To bring cultural awareness to World Cup visitors, Qatar held the Mzayen World Cup — a pageant for camels.
Like all good pageant contestants, Nazaa'a displayed not only dazzling beauty but also poise and grace.
She batted her eyelashes and flashed a toothy smile for the television cameras at the Mzayen World Cup, a pageant held in the Qatari desert about 25 kilometres (15 miles) away from Doha and soccer's World Cup.
Nazaa'a, mind you, is a camel.
Nazaa'a is a majestic creature that overcame several preliminary rounds and hundreds of other camels to win the pageant at Qatar Camel Mzayen Club on Friday.
The event was sponsored by the Ministry of Sports and Youth, in conjunction with the Supreme Committee for Delivery and Legacy, the local World Cup organising committee.
Nazaa'a was one of 15 camels who competed for the crown, parading by fans while wearing bejewelled collars and draped with strings of gemstones.
“I thought our camel was better than Ronaldo and Messi,” joked Jassim al Kuwari, part of the family that owns Nazaa'a.
These events are held regularly throughout the Middle East, where the people have connected with camels for generations.

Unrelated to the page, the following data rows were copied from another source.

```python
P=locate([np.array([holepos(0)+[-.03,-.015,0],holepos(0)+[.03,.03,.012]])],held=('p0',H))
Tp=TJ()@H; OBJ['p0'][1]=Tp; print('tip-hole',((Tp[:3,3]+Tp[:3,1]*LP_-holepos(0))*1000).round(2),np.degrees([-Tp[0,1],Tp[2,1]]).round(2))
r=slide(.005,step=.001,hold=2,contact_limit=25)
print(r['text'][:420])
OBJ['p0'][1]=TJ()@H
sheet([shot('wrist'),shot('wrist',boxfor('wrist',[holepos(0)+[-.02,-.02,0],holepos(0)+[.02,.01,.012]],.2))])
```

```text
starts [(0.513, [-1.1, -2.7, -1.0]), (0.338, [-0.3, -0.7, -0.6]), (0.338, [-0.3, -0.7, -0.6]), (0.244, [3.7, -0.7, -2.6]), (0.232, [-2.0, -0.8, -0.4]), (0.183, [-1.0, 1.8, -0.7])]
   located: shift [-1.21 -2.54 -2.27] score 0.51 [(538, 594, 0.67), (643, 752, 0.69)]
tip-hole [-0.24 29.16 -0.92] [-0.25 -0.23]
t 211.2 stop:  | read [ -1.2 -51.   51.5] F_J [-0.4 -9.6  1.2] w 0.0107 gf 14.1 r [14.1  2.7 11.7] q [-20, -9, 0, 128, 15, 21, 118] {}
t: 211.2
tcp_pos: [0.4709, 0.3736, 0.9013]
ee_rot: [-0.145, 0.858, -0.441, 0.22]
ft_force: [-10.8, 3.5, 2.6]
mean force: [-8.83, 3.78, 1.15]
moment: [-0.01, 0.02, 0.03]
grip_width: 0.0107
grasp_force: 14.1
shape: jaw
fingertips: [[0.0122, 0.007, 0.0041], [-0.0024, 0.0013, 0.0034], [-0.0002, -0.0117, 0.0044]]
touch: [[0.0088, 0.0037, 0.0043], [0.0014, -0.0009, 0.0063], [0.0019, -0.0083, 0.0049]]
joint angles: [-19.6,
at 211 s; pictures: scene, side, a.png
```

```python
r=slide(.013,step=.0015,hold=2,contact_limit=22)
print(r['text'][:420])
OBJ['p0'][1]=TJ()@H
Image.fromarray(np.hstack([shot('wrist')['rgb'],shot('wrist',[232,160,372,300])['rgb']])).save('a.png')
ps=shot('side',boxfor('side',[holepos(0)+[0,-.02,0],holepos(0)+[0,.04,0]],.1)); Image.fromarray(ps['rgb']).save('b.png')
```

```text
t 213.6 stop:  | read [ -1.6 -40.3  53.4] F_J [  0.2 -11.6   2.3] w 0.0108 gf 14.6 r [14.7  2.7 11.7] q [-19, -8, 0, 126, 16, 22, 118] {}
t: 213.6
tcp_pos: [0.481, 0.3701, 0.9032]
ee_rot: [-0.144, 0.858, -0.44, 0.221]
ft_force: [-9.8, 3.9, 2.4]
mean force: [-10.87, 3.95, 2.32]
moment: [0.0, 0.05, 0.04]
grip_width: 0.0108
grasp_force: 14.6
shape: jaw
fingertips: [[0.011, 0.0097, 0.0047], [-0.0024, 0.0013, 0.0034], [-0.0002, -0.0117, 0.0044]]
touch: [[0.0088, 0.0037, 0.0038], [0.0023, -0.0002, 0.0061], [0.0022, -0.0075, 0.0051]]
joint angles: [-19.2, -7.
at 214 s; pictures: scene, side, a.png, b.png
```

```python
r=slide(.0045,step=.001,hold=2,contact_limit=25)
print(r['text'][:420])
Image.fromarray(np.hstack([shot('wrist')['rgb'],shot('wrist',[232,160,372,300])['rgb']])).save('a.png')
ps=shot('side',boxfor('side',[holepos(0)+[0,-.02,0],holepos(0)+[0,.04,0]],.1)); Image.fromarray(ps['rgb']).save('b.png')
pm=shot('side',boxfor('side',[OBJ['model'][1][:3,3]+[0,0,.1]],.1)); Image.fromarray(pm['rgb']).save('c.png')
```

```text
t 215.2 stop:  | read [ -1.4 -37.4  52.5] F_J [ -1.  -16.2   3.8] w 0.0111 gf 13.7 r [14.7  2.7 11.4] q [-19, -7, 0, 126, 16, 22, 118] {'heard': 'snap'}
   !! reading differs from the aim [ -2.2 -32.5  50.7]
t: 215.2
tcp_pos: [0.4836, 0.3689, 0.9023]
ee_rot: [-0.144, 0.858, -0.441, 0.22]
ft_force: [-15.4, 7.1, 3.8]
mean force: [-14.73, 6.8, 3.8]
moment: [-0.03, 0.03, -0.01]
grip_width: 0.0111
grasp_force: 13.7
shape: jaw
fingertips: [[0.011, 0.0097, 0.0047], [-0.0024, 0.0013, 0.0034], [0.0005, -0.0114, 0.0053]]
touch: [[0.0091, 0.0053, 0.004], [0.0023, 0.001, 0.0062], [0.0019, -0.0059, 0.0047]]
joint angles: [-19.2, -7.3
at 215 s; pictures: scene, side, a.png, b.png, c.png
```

“This is our culture. This is from long time ago, from our fathers and grandfathers," Al Kuwari said.
"Today is a competition, a beauty competition. We like these camels. We give them names. It’s like a family."
Visitors were greeted by a camel jingle “Welcome to the Camel Competition” and served Karak, a spiced tea with milk.
Owners and their families sat in an air-conditioned luxury tent with red velvet chairs and a glass wall to watch the competition.
Make no mistake, this a serious contest: A doctor is on staff to make sure the animals don't use fillers or Botox to make them more beautiful.
Last December dozens of camels were disqualified from the King Abdulaziz Camel Festival in Saudi Arabia for cosmetic enhancements.
Then there's the money: The winner, runner-up and third place camels all receive trophies. Nazaa's owners earned $55,000 (200,000 Qatari riyals).
“I have been with camels and their contests since I was a child,” camel owner Hamad al Greissi said.
“Camels were there before planes and cars. They were called the ships of the desert. After modern vehicles, the camels became less popular, but they still hold a big place in our culture.”